В отчаянии озирались мы по сторонам в надежде, что подоспеет кто-нибудь из защитников города, но они не показывались. Лишь толпы обезумевших марсиан носились по улицам.
Три агрессора с ревом промчались мимо нас и растворились в дыму улиц, ведущих на север. Последняя из машин, приблизившись к месту гибели своего сородича, притормозила и замерла у кучи оплавленного металла. Постояла минуту-другую, потом не торопясь зашагала прямо на нас. Спустя мгновение она вновь остановилась, на сей раз буквально под нашим наблюдательным пунктом. Мы с Амелией, затаив дыхание, глядели вниз. И вдруг у меня вырвалось:
— О боже, Амелия! Не смотрите туда!
Поздно. Она тоже успела увидеть невероятную картину, приковавшую мое внимание. И нам на какой-то миг почудилось, что все хаотические звуки нашествия разом смолкли: мы лишились слуха и речи, таращась на вражескую машину.
Вне всякого сомнения, ее проектировали и строили специально для подобных целей. Как я уже говорил, на корме у нее возвышался сеющий смерть генератор тепловых лучей, а перед генератором скрючился механический паук — увеличенная копия того, которого мы наблюдали за ремонтом башни. Сейчас он не шевелился, его жуткая механическая жизнь временно приостановилась.
А самую переднюю часть экипажа занимала кабина, где находился водитель; спереди, сзади и с боков ее защищала толстая броня. Но сверху кабина оставалась открытой, и именно сверху мы с Амелией по воле случая заглянули в нее.

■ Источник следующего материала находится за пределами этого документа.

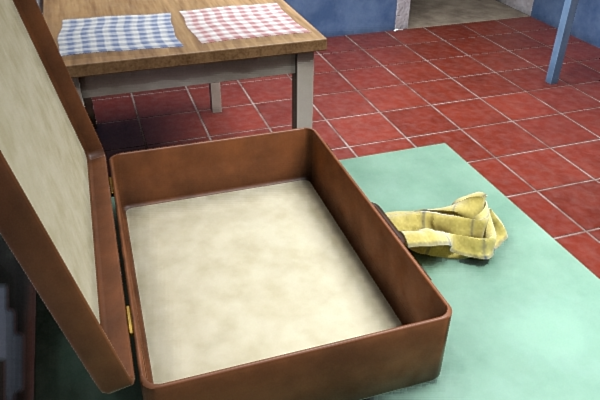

То, что мы увидели, не было человеческим существом; впрочем, об этом можно бы, наверное, догадаться и раньше. Совершенно очевидным представлялось, что это органическое, а не механическое существо, поскольку кожа у него пульсировала и волновалась омерзительной рябью. Оно было тусклого серо-зеленого цвета; основная часть тела, округлая, слизистая и вздутая, достигала пяти футов в поперечнике. Мелких деталей нам разглядеть не удалось, если не считать более светлого пятна в нижней трети тела, отдаленно напоминающего дыхало у китов. Но мы отчетливо видели щупальца… Они лежали безобразной грудой впереди тела, извиваясь и перекатываясь на самый тошнотворный манер. Позже мне довелось узнать, что этих пагубных отростков насчитывается шестнадцать, но в первый момент нам в нашем гипнотическом оцепенении померещилось, будто вся кабина заполнена извивающимися, вселяющими ужас конечностями.
Оторвавшись от мерзостной картины, я перевел взгляд на Амелию.

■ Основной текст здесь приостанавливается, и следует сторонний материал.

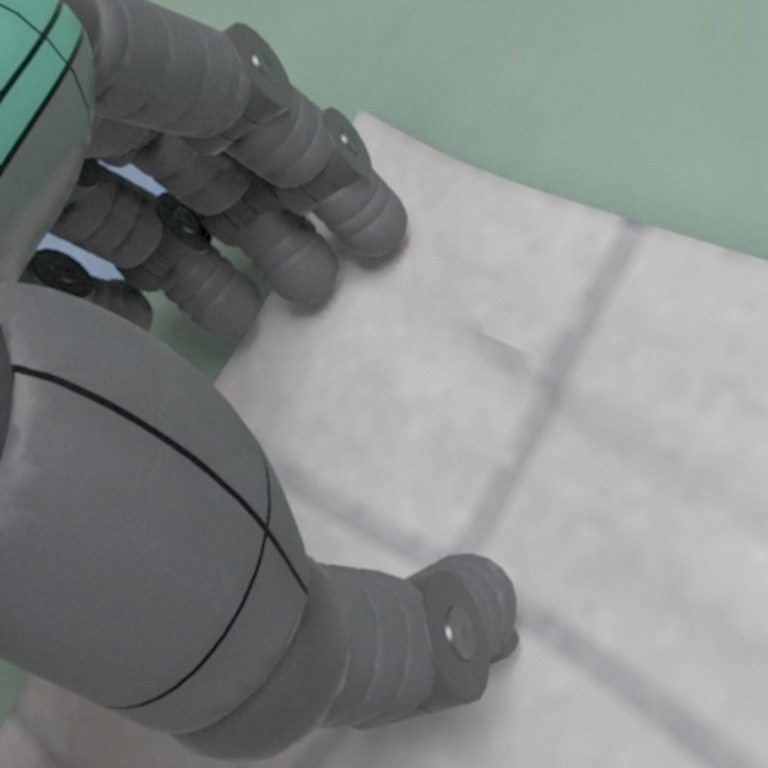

Она смертельно побледнела и почти смежила веки. Когда я положил руку ей на плечо, она вздрогнула, словно к ней притронулся не я, а это отвратительное чудовище.

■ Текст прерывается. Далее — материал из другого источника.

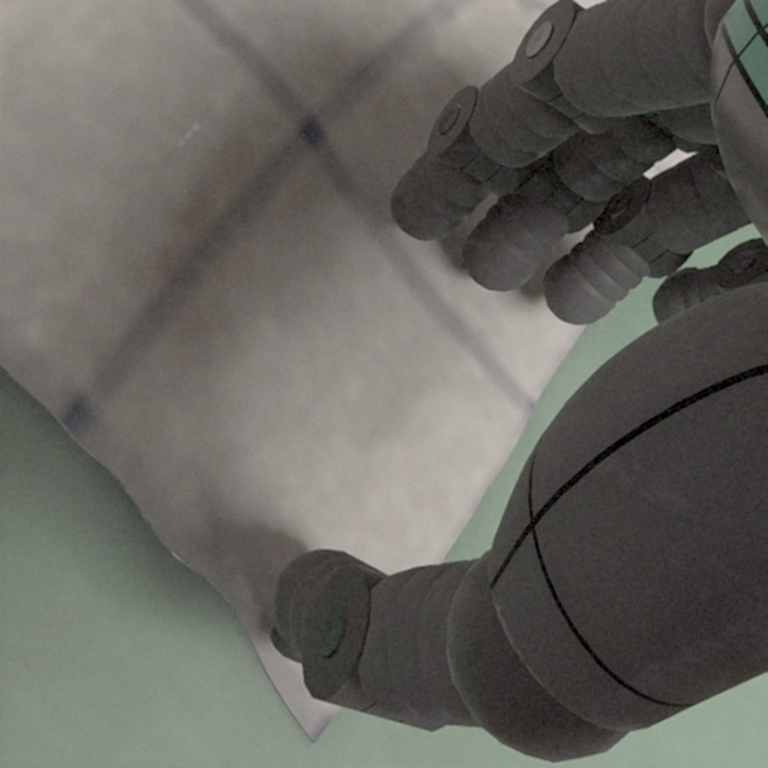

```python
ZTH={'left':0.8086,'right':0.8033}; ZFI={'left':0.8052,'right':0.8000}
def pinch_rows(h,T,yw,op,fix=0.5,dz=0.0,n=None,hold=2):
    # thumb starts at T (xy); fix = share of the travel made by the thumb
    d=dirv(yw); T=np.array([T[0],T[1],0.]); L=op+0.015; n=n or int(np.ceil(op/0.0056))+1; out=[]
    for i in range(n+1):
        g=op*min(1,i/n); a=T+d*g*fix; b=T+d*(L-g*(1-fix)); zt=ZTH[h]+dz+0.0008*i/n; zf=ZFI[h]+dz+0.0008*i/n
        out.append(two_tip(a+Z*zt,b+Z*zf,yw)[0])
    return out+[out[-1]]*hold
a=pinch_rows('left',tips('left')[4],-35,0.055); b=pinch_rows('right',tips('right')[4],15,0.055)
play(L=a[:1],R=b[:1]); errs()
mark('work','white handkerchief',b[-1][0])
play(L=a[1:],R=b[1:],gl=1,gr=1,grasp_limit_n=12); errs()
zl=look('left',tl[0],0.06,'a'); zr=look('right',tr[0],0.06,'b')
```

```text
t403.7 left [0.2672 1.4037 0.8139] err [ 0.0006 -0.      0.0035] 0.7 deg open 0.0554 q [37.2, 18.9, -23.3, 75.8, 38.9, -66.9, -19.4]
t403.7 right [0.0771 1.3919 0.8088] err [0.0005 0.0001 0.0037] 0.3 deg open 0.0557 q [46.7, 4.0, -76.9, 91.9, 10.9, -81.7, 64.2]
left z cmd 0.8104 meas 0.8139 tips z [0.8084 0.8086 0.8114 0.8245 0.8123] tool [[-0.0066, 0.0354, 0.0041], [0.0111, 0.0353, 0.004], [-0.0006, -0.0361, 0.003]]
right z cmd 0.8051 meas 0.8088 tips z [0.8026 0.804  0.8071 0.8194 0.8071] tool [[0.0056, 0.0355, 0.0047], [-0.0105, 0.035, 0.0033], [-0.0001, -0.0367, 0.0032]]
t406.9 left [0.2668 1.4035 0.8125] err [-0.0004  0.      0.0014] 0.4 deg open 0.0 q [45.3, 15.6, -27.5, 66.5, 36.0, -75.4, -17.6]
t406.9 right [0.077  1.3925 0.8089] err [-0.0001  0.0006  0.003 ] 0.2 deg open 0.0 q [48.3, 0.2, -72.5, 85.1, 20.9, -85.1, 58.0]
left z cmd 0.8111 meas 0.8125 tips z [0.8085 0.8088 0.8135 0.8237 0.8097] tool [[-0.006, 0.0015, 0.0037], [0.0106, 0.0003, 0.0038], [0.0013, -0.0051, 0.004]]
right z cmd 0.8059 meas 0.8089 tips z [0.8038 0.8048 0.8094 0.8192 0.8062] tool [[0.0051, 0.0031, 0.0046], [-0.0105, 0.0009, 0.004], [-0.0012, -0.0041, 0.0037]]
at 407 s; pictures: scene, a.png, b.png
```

— Во имя всего святого, — прошептала она. — Что же с нами будет?..
Я ничего не ответил, глубочайшая тошнота лишила меня слов, спутала все мысли. Я лишь снова посмотрел вниз, на кошмарное создание, и отметил, что за истекшие секунды чудовище навело свой тепловой генератор прямо в середину дома, где мы укрывались.
Мгновением позже последовал громоподобный взрыв, и нас окутало дымное пламя.